Нет сомнения, что композитор особенно остро переживал свой недуг именно в первые годы. Высшая степень его отчаяния выражена в знаменитом «Гейлигенштадтском завещании», найденном среди сокровенных документов после смерти композитора. Оно было написано в октябре 1802 года, в просторном крестьянском доме селенья Гейлигенштадт, недалеко от Вены, где, по предписанию своего нового врача — профессора Шмидта, Бетховен провел полгода (с весны до осени 1802 г.) в полном уединении. Его окружали леса и поля, вблизи протекал Дунай, а на горизонте виднелась голубоватая полоска Карпатских гор. Среди благодатной тишины он напряженно создавал одно из наиболее жизнерадостных своих произведений — Вторую симфонию. Но, закончив ее, композитор впал в глубокую меланхолию. Несколько месяцев уединенной жизни в общении с природой нисколько не улучшили его слуха. Воображению Бетховена рисовались мрачные картины будущего. Результатом угнетенного состояния его и явилось знаменитое письмо к братьям, впоследствии названное «Гейлигенштадтским завещанием». Вот оно:
«Моим братьям Карлу и …[75] прочесть и исполнить после моей смерти.

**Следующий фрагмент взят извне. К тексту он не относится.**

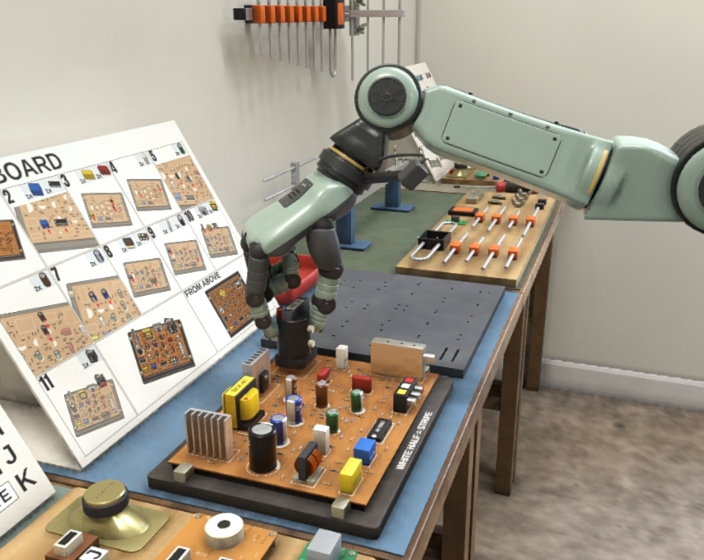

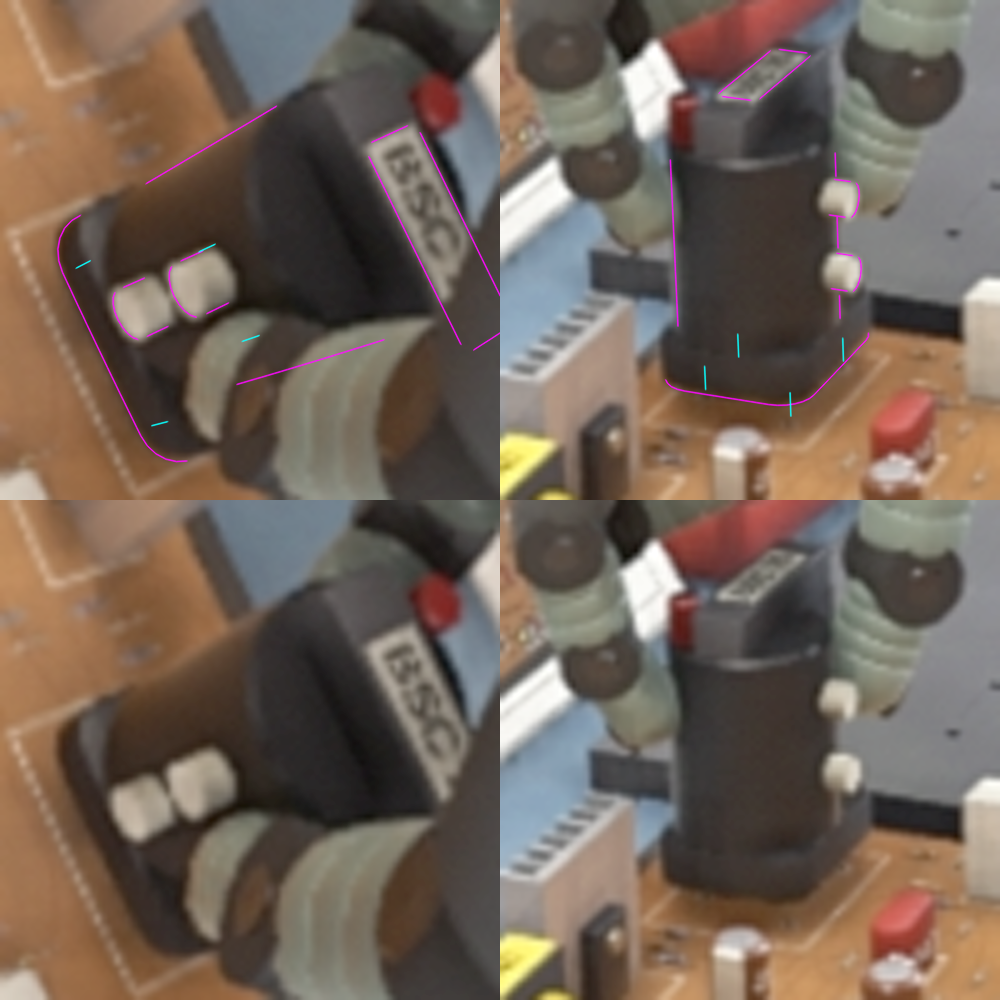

О люди, считающие или называющие меня неприязненным, упрямым, мизантропом, как несправедливы вы ко мне! Вы не знаете тайной причины того, что вам мнится. Мое сердце и разум с детства склонны были к нежному чувству доброты. Я готов был даже на подвиги. Но подумайте только: шесть лет, как я страдаю неизлечимой болезнью, ухудшаемой лечением несведущих врачей. С каждым годом все больше теряя надежду на выздоровление, я стою перед длительной болезнью (излечение которой возьмет годы или, должно быть, совершенно невозможно). От рождения будучи пылкого, живого темперамента, склонный к общественным развлечениям, я рано должен был обособляться, вести замкнутую жизнь. Если временами я хотел всем этим пренебречь, о, как жестоко, с какой удвоенной силой напоминал мне о горькой действительности мой поврежденный слух! И все-таки у меня недоставало духу сказать людям: говорите громче, кричите, ведь я глух. Ах, как мог я дать заметить слабость того чувства, которое должно быть у меня совершеннее, чем у других, чувства, высшей степенью совершенства которого я обладал, — как им обладают и обладали лишь немногие представители моей профессии. О, этого сделать я не в силах. Простите поэтому, если я, на ваш взгляд, сторонюсь вас вместо того, чтобы сближаться, как бы мне того хотелось. Мое несчастье для меня вдвойне мучительно потому, что мне приходится скрывать его. Для меня нет отдыха в человеческом обществе, нет интимной беседы, нет взаимных излияний. Я почти совсем одинок и могу появляться в обществе только в случаях крайней необходимости. Я должен жить изгнанником. Когда же я бываю в обществе, то меня кидает в жар от страха, что мое состояние обнаружится. Так было и в те полгода, которые я провел в деревне. Мой врач благоразумно предписал мне насколько только возможно беречь мой слух, хотя и шел навстречу естественной моей потребности; но я, увлеченный стремлением к обществу, иной раз не мог устоять перед соблазном. Какое, однако, унижение чувствовал я, когда кто-нибудь, находясь рядом со мной, издали слышал флейту, а я ничего не слышал, или он слышал пение пастуха, а я опять-таки ничего не слышал!..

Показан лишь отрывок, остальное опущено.